Well, it IS difficult to know when this was made, but I would think it is at least mid-20th century for several reasons.

1. The decoration around the central peony is overly simple and not common on traditional porcelain. That decoration was made with brush dotting, a technique that is seldom used this way.
2. The central peony originally used only a "line decoration" (made with thin lines only) no flat area filling, and it looks like being smeared over hear, not neat like they usually are.
3. The completely blue neck does not fit, any traditional decorations have a blue neck with monochromes only.
4. The area along the base has a blue line with unglazed areas (see image below).
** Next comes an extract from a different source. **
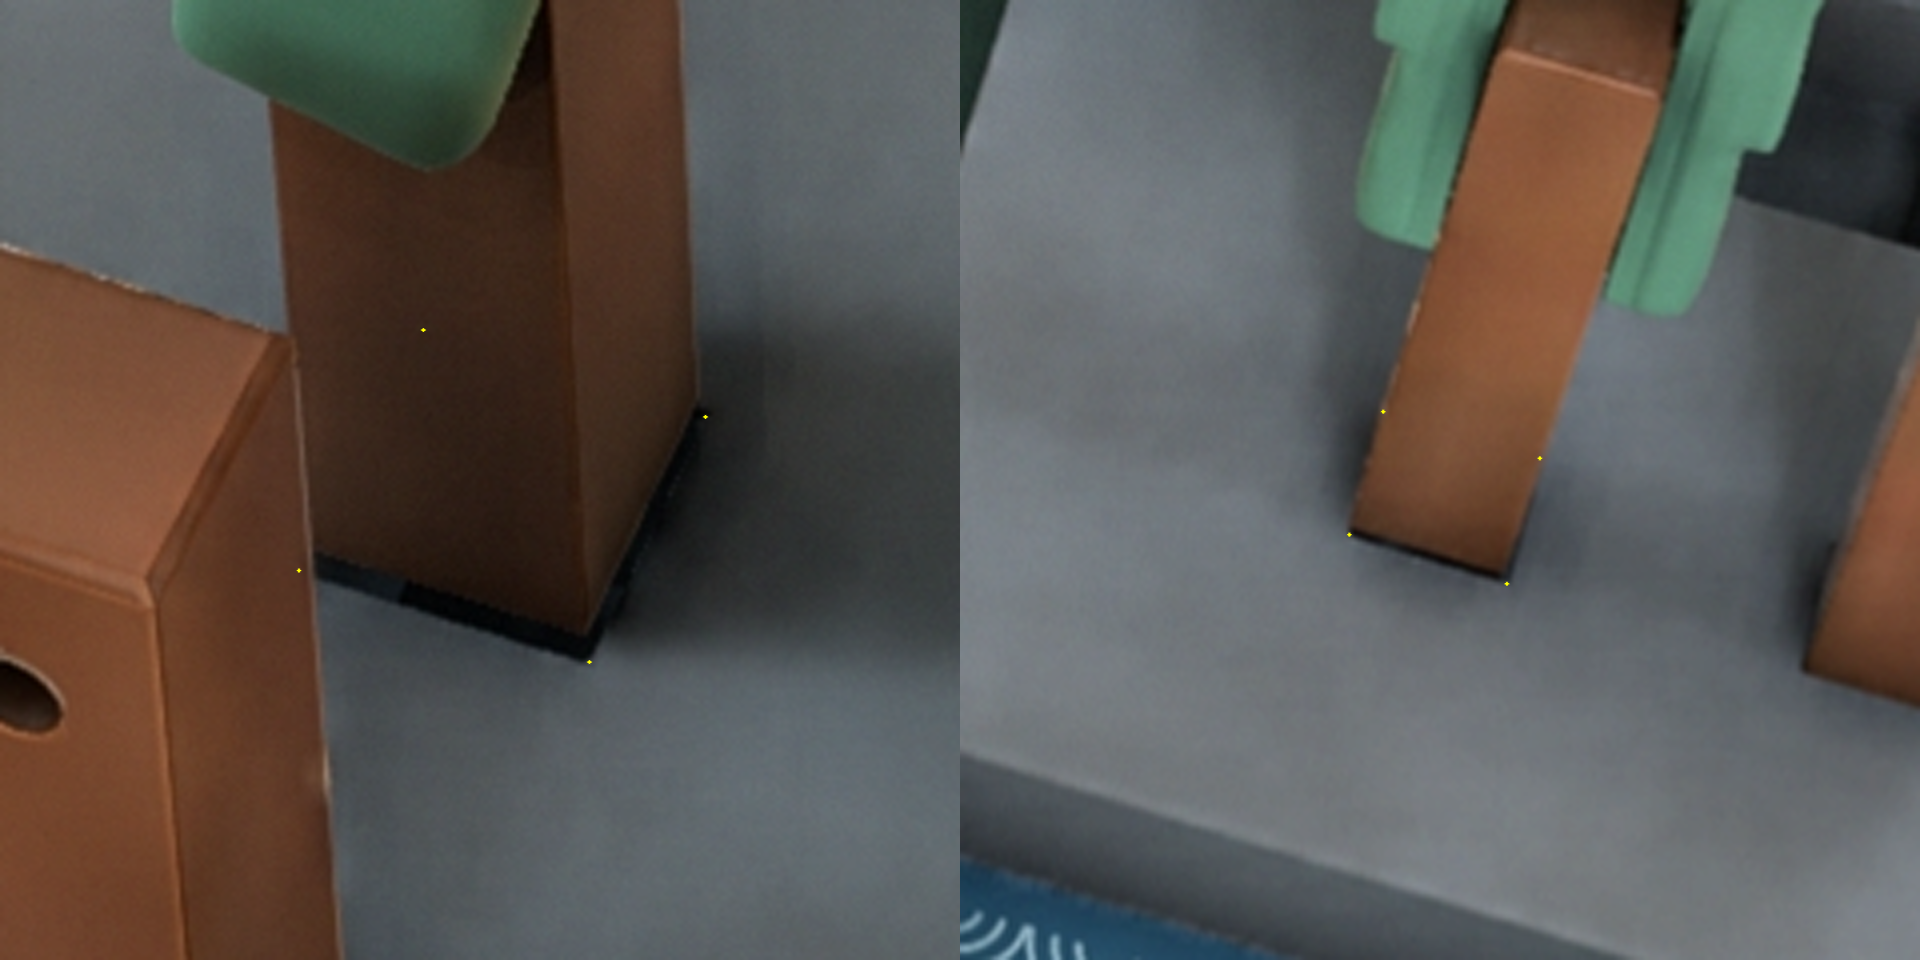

This would be unusual for anything late Qing when the glaze virtually always went completely down to the foot rim or bottom.*
5. The bottom area is spotless while the base has these unglazed areas, this does not look like something that could have been made in the late Qing dynasty or early republican period either, in my view.

* Stepped foot rims were not common after the Qing dynasty. The unglazed areas along the base look more like those of the late Ming dynasty, which were caused by the glazing method--namely holding items at or near the bottom and dipping them upside down into the glaze, whereas the areas where the finger were remained unglazed. This method was hardly used anymore in the Qing dynasty.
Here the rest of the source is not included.